As part of the single user boot, the client mounts its
/usr filesystem from the server listed in its
/etc/vfstab file. At this point, the client has
root and swap filesystems, and looks (to the Unix kernel) no
different than a system booting from a local disk. The diskless
client executes its boot script files, and eventually enters
multi-user mode and displays a login prompt. Any breakdowns that
occur after the
/usr filesystem is mounted are
caused by problems in the boot scripts, not in the diskless client
boot
process
itself.
8.3.4. Managing boot parameters
Every diskless client boot server
has an
/etc/bootparams file and/or uses a
bootparams NIS map.
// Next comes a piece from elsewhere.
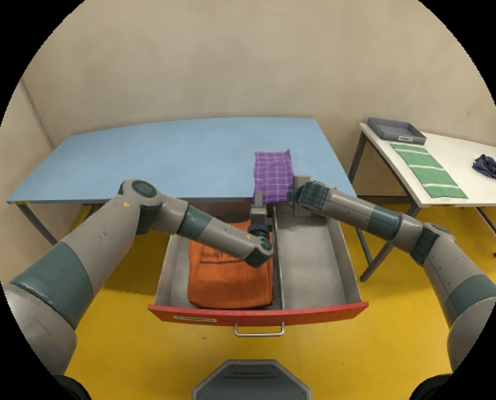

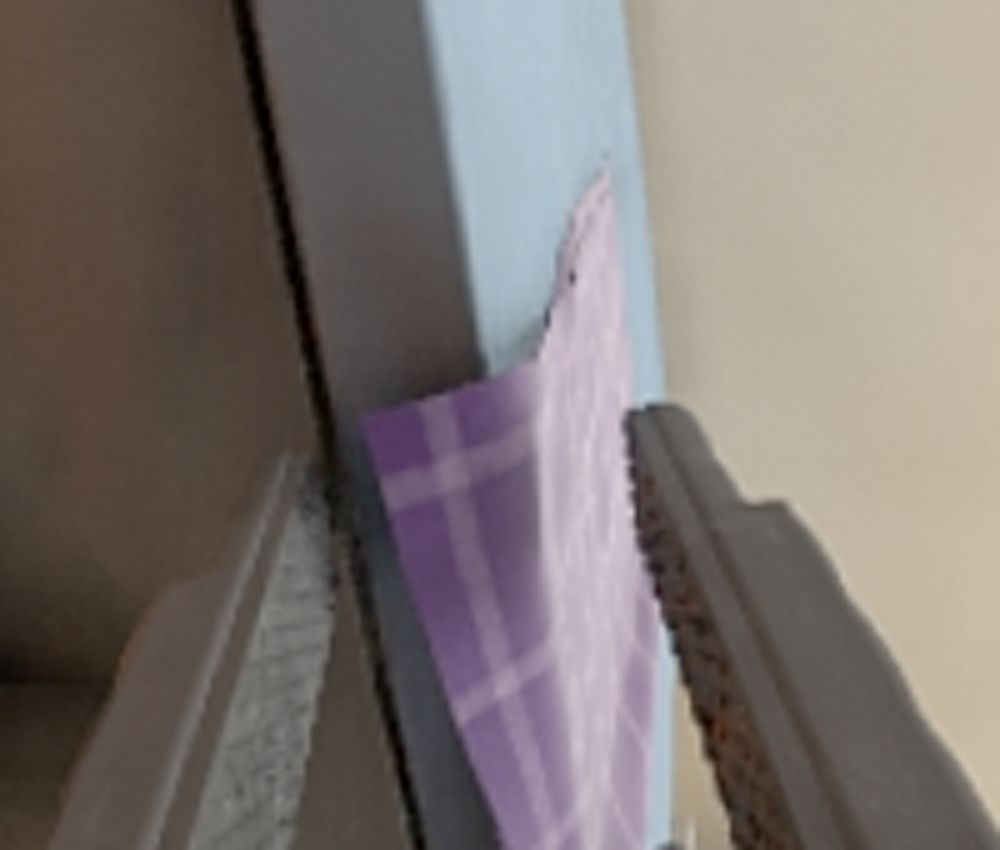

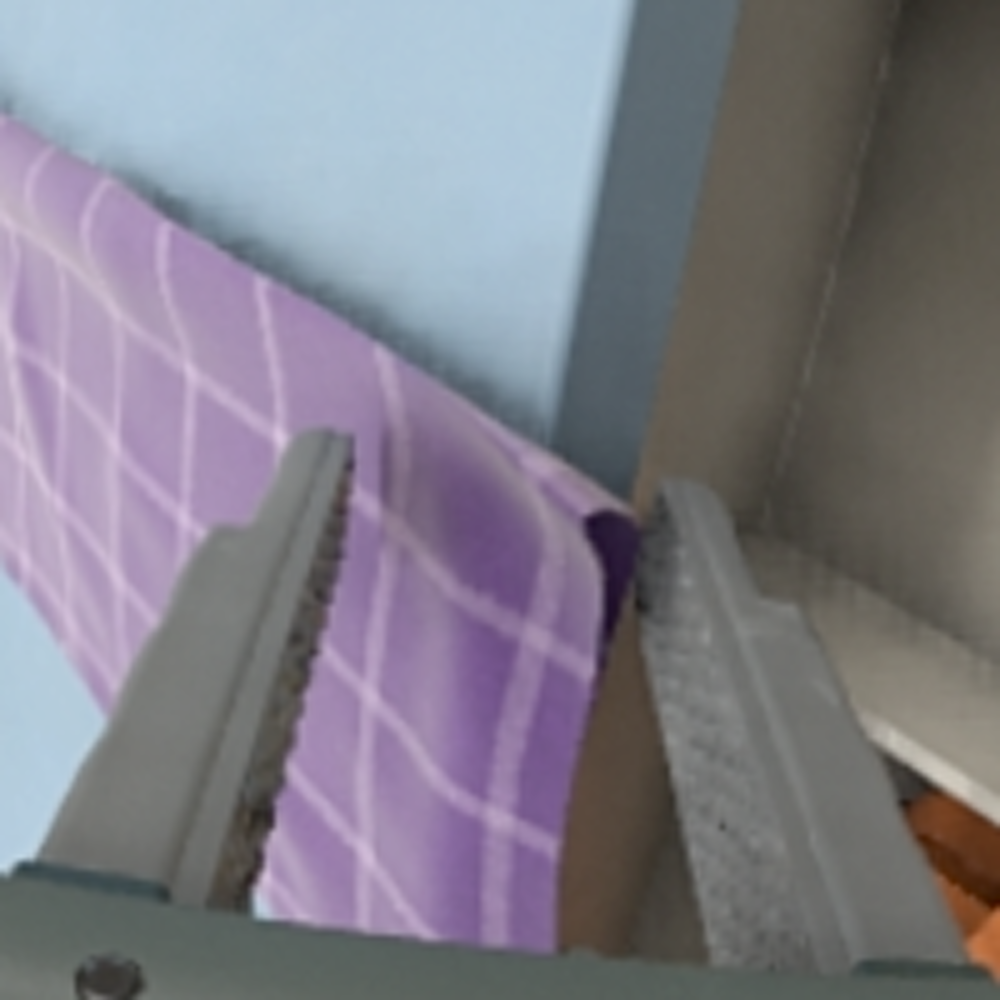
On Solaris, the
/etc/nsswitch.conf file's bootparams entry
controls whether the information is read from
/etc/bootparams, NIS, or both, and in what
order.
Here are some suggestions for managing diskless client boot
parameters:
-
Keep the boot parameters in the bootparams map
if you are using NIS. Obviously, if your NIS master server is also a
diskless client server, it will contain a complete
/etc/bootparams file.
-
If you have diskless clients in more than one NIS domain, make sure
you have a separate NIS bootparams map for each
domain.
-
On networks with diskless clients from different vendors, make sure
that the format of the boot parameter information used by each vendor
is the same. If one system's bootparamd
daemon returns a boot parameter packet that cannot be understood by
another system, you will not be able to use the NIS
bootparams map. We'll look at the problems
caused by differing boot parameter packet formats in Section 15.3, "Boot parameter confusion".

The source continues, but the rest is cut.